Friday, October 23, 2015

Copperman & Cohen, The Question of the Unfamiliar Husband


E.J. Copperman and Jeff Cohen, The Question of the Unfamiliar Husband.
Midnight Ink, 2015
ISBN 978-0-7387-4350-9
Also available as an ebook

Samuel Hoenig is the owner of a rather unique service business, Questions Answered—you have a question, he will find the answer…for a fee.  One fine day, Sheila McInerney enters his place of business (a not entirely converted pizza parlor) and asks (after some preliminaries), “Who is the man in my bed who calls himself my husband?”  Samuel agrees to try to find the answer.

But first he has to persuade Janet Washburn, who assisted him in The Question of the Missing Head, to re-join Questions Answered.

Naturally, the answer is not easily found, and the quest becomes quite complicated.  And Samuel’s approach is hardly conventional, and his interactions with the people he has to deal with are somewhat difficult—he finds it difficult, sometimes, to understand their behavior, and they almost always have difficulty understanding him, or his approach.  It’s hard to go into any detail without giving things away that readers should discover for themselves.
But, damn, is this a fine book.  I wound up reading it instead of paying attention to the Blue Jays/Royals game (3-3 in a rain delay right now—11:23 PM EST, Friday, October 23).  I am blown away by the quality of the writing, by the grace and sensitivity with which the characters are depicted, and by the intricacy of the plot.  As much as I enjoyed the first book in this series (The Question of the Missing Head), I found this book a major step forward.  The first one was really good.  This is great. 

Monday, October 19, 2015

Bill Crider, Between the Living and the Dead: A Dan Rhodes Mystery

Bill Crider, Between the Living and the Dead: A Dan Rhodes Mystery
Minotaur Books/St. Martin's, 2015
ISBN 978-1-250-03970-5

In the 22nd installment of the Adventures of Sage Barton's alter ego, Sheriff Dan Rhodes discovered a dead meth dealer (Neil Foshee) in a crumbling, long-abandoned house.  (The house is reputedly haunted, but Rhodes has his doubts.)  The first obvious step is to find Neil's cousins, Louie and Earl Foshee, Neil's meth cookers (whom we have encountered before).  Before we are through, Rhodes (with the assistance of Seepy Barton, college professor and lately branching out into paranormal investigations as Clearview Paranormal Investigation,  and his partner Harry Harris, an academic colleague) finds a skeleton.  He also has to deal with a runaway bull, feral hogs (again), county commissioner Mikey Burns (who wants to acquire an assortment of military equipment, including drones), a turtle,, a college student allegedly researching a paper on small-town drug dealers, his uncle the mayor, and more.

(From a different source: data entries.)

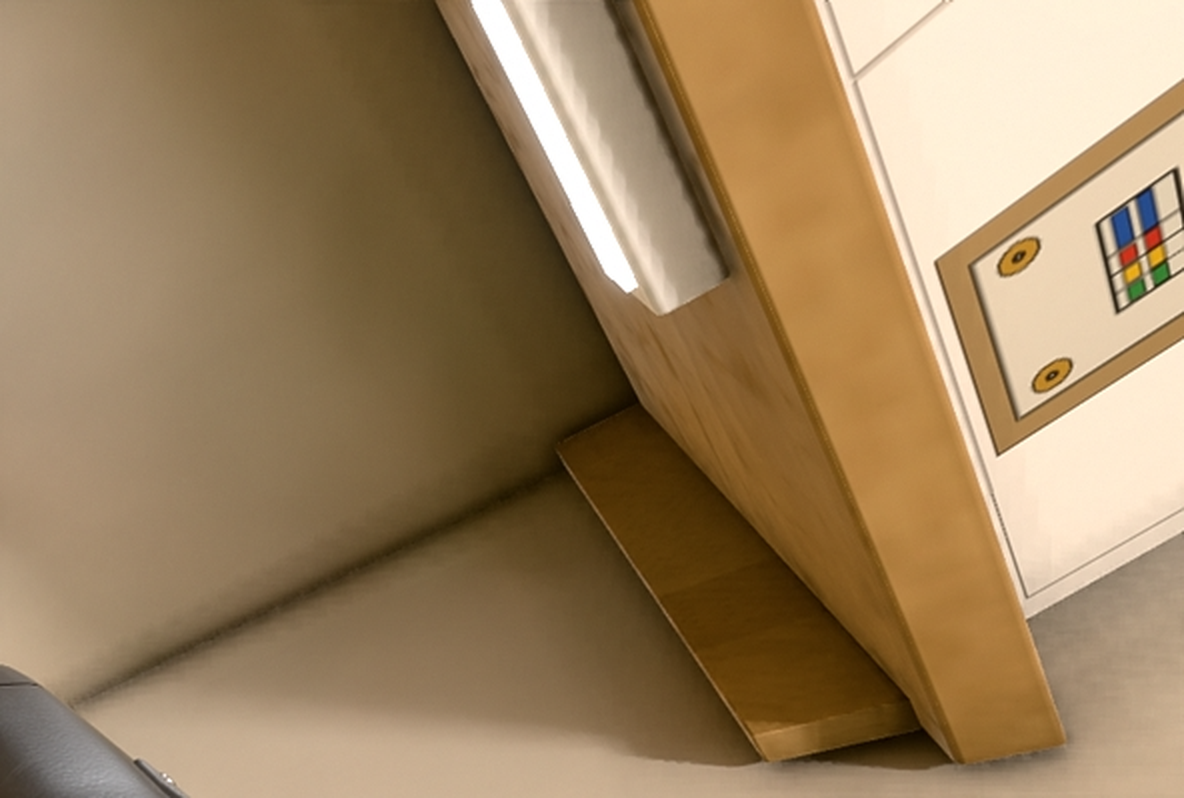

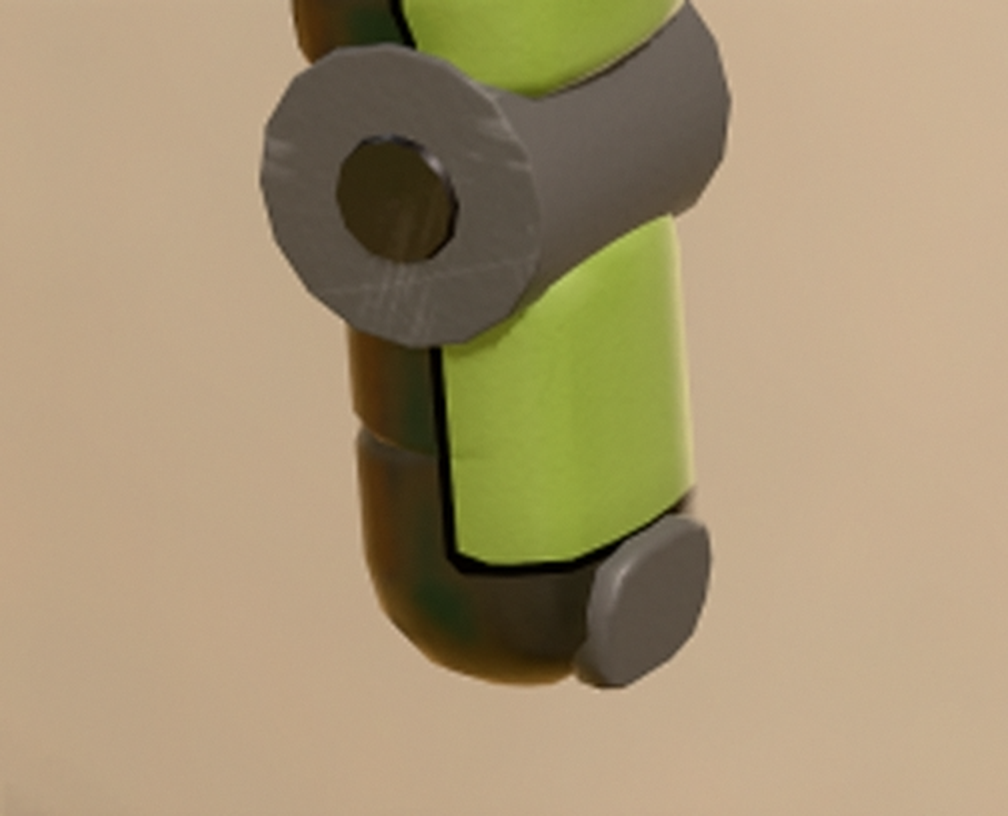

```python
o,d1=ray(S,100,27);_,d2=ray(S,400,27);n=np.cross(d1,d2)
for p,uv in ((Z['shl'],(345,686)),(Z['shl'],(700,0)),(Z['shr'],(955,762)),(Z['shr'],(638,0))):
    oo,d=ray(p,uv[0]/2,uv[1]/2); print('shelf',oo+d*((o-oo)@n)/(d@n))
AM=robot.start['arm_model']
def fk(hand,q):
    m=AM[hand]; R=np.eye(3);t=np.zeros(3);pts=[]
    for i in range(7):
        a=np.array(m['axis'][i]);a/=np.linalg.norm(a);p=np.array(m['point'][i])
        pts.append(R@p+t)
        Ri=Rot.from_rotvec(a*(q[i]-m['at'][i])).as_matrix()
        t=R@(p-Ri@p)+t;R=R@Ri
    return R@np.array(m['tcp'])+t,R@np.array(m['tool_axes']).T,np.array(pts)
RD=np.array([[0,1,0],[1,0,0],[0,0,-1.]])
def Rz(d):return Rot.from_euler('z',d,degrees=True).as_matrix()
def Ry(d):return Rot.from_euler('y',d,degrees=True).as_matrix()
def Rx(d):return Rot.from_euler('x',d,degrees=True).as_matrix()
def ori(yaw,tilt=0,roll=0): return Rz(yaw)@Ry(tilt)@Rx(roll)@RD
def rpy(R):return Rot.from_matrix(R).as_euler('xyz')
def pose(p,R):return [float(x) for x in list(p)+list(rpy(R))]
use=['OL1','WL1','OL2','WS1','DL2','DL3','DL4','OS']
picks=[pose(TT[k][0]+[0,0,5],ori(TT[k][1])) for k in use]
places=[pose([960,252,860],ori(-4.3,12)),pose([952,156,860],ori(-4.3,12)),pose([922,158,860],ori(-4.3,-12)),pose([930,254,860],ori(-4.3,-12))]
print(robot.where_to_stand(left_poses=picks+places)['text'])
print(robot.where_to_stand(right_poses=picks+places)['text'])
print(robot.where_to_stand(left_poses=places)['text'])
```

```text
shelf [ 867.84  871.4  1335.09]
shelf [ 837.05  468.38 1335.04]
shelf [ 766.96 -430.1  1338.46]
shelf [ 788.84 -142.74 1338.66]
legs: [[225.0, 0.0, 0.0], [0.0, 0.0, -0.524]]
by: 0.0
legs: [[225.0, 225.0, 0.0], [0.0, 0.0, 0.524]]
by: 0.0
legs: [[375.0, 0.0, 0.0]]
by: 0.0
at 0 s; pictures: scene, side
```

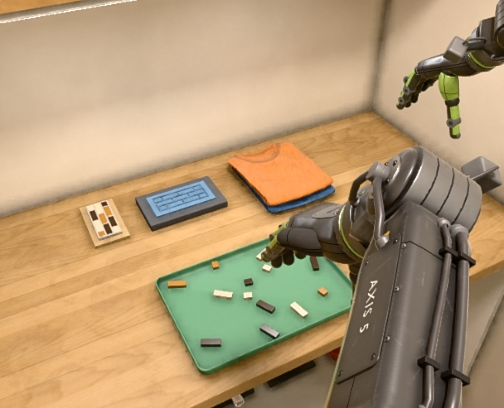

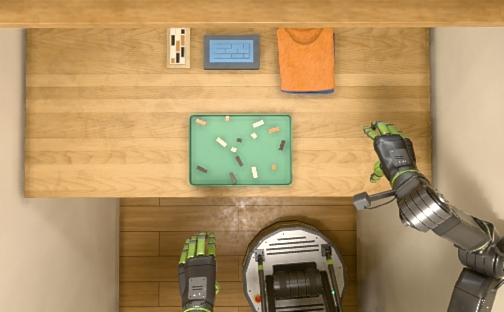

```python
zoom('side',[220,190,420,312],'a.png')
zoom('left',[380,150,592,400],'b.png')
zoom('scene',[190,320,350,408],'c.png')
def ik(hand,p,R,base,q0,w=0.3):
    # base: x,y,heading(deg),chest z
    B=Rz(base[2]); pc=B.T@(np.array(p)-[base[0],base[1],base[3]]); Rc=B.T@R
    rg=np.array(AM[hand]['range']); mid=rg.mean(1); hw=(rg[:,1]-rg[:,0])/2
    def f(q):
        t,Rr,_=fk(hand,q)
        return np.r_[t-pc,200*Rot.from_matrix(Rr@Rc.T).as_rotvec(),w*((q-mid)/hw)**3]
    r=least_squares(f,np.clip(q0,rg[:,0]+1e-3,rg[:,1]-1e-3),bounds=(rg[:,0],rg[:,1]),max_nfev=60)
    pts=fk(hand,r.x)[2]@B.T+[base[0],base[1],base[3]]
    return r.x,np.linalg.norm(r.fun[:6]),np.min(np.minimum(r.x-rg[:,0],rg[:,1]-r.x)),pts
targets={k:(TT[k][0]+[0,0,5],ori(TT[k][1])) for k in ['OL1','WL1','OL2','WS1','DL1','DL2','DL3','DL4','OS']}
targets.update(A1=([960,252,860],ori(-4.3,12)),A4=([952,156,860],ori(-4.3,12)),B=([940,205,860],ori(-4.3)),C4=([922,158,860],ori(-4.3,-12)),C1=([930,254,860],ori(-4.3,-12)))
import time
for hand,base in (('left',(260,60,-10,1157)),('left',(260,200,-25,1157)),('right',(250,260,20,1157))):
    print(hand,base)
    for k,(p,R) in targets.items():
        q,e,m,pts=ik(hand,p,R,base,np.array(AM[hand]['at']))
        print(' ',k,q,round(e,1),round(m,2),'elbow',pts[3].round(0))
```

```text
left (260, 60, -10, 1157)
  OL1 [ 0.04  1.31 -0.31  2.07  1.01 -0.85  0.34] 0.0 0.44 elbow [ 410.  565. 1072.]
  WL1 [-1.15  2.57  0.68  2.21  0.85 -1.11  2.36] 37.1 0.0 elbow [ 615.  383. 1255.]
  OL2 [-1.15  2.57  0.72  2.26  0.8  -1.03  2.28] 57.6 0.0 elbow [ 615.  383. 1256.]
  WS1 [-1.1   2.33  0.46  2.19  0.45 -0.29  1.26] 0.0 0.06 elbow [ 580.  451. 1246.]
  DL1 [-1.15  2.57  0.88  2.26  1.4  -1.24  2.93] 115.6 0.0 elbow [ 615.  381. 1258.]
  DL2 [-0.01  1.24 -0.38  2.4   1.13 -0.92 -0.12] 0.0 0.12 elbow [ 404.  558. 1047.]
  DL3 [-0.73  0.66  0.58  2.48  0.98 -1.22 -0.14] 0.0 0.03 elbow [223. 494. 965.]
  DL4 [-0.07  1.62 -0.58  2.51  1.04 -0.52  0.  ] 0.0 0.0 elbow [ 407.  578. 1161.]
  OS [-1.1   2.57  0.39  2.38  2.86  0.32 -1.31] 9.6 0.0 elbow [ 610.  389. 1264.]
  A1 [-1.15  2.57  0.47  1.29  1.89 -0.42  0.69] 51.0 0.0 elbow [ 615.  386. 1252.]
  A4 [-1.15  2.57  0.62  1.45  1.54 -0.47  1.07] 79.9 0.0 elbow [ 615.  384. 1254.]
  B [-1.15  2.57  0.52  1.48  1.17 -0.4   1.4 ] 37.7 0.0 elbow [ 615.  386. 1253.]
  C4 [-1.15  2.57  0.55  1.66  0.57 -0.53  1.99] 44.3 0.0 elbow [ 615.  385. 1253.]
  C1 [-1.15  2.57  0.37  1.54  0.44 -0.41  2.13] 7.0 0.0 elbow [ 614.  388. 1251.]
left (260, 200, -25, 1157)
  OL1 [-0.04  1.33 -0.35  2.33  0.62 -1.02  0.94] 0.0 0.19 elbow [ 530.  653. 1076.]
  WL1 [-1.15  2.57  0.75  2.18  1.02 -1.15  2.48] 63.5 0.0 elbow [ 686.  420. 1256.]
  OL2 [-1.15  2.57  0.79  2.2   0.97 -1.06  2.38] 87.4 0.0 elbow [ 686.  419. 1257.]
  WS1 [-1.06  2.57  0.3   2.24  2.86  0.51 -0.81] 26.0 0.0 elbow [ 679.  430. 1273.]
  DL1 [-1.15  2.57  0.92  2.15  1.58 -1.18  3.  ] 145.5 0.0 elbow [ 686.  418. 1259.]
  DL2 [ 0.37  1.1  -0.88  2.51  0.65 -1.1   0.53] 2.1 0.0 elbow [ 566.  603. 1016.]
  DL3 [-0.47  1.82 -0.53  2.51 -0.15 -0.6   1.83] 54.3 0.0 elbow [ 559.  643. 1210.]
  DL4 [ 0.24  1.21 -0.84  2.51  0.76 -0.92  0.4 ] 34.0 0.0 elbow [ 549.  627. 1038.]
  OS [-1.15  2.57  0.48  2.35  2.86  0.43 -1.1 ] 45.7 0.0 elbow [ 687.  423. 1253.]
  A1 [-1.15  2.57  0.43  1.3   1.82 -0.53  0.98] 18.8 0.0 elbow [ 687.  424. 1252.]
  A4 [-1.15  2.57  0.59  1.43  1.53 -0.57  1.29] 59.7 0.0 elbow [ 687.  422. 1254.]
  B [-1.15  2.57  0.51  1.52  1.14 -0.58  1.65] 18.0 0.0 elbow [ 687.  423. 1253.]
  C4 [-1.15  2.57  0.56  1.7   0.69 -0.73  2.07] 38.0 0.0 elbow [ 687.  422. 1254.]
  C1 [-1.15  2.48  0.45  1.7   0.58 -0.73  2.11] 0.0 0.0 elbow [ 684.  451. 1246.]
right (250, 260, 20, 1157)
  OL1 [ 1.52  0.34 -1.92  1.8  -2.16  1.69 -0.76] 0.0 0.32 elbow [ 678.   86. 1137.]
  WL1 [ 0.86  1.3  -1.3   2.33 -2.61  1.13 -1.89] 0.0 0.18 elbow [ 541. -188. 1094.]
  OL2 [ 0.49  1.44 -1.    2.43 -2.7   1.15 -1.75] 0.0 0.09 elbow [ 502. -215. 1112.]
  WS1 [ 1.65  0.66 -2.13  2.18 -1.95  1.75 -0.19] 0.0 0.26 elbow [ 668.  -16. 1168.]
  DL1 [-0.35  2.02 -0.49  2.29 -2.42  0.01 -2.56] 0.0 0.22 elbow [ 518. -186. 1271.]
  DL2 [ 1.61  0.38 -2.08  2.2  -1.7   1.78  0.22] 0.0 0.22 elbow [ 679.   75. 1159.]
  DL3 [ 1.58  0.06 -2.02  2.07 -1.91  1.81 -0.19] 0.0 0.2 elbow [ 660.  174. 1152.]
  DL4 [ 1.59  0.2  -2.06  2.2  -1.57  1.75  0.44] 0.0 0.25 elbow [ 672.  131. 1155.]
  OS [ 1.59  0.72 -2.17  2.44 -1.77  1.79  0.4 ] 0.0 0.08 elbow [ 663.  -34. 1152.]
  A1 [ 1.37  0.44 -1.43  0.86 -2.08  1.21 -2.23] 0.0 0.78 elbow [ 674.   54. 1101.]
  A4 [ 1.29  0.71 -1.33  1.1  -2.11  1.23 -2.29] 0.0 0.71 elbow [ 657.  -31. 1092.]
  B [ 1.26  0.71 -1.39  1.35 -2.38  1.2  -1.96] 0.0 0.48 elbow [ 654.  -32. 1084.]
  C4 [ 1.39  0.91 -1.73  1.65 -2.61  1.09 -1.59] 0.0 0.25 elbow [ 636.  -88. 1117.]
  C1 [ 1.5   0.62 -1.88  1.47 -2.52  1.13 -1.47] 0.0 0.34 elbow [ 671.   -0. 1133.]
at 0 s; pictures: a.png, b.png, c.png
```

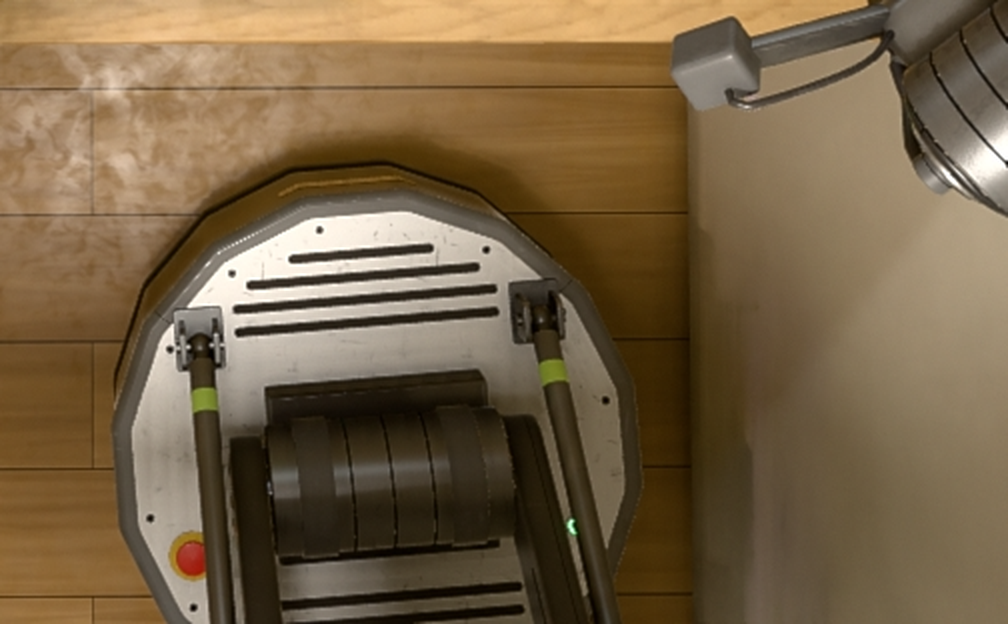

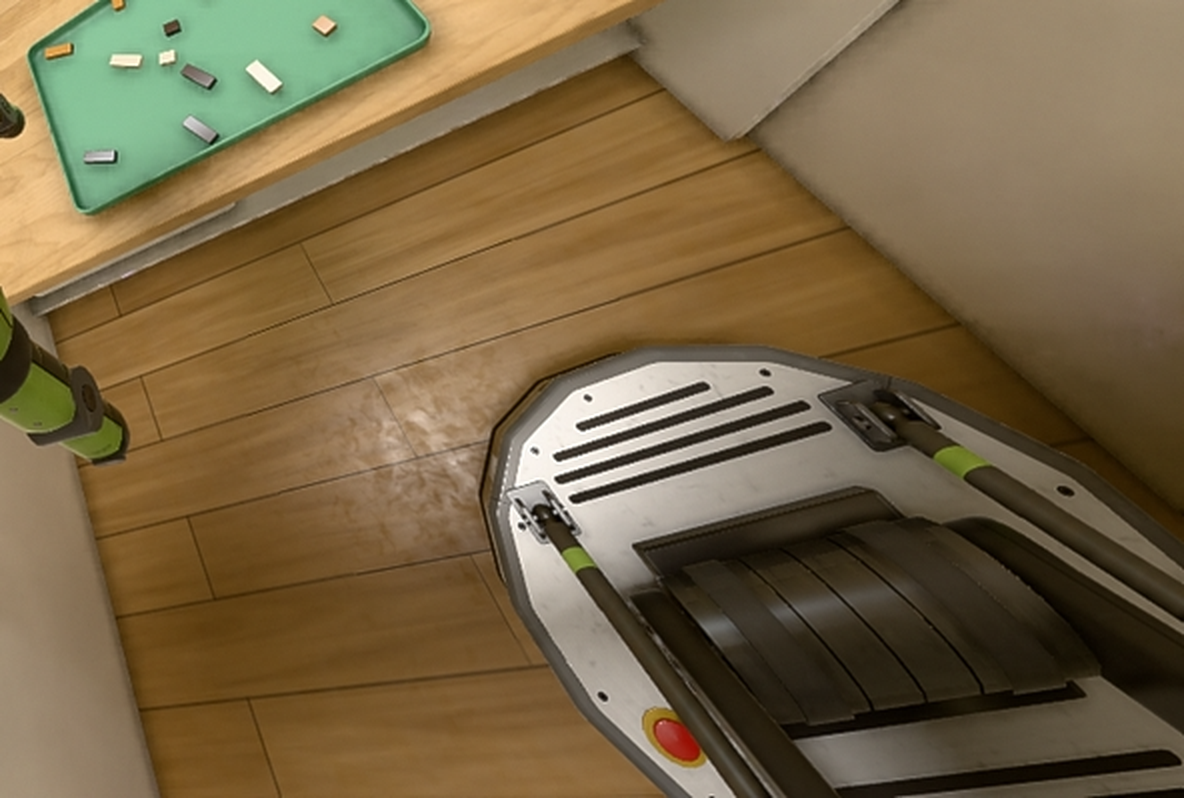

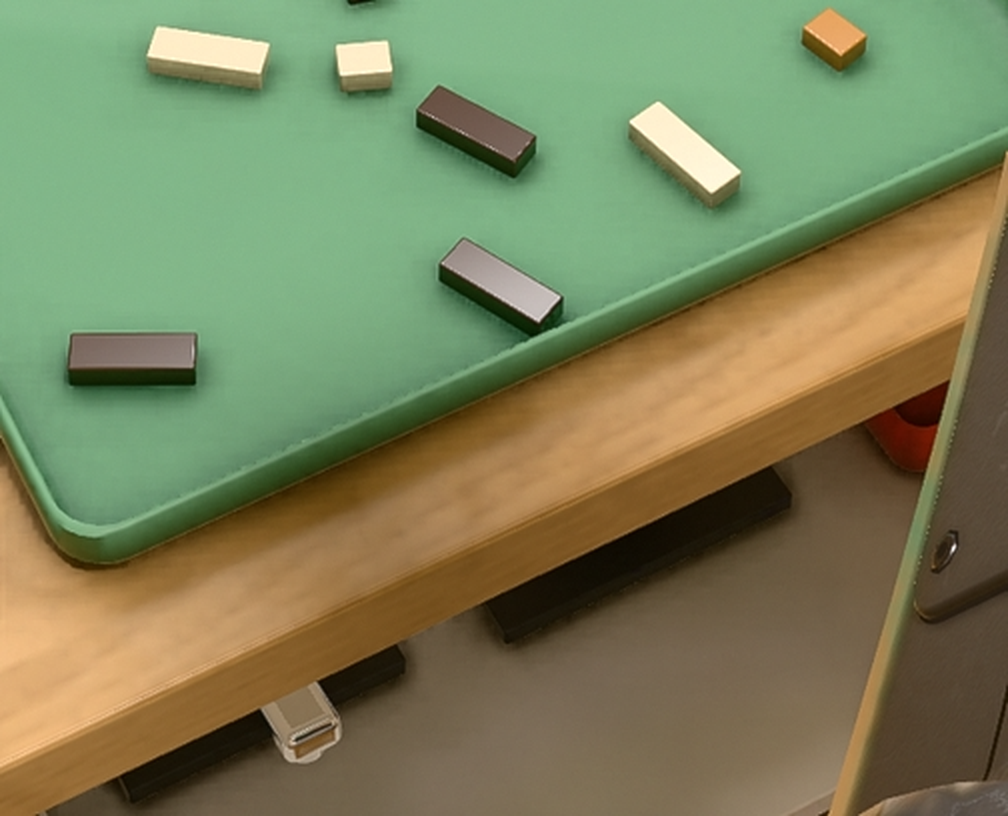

If this sounds fairly complicated, it is.  But we as readers, and Rhodes, as our guide, never lose sight of the central mystery--who killed Neil Foshee, and why.  Rhodes' path to the answer is hardly direct, but he does (as he always does) get there.

Crider knows his characters and his setting thoroughly, and through him we come to know them well.  While I am occasionally less than enchanted by the by-play between Hack (the dispatcher) and Lawton (the jailer), their presence is generally, and is here, an essential part of the book. 

For me, Crider's books have become must-reads, and I'm already looking forward to #23.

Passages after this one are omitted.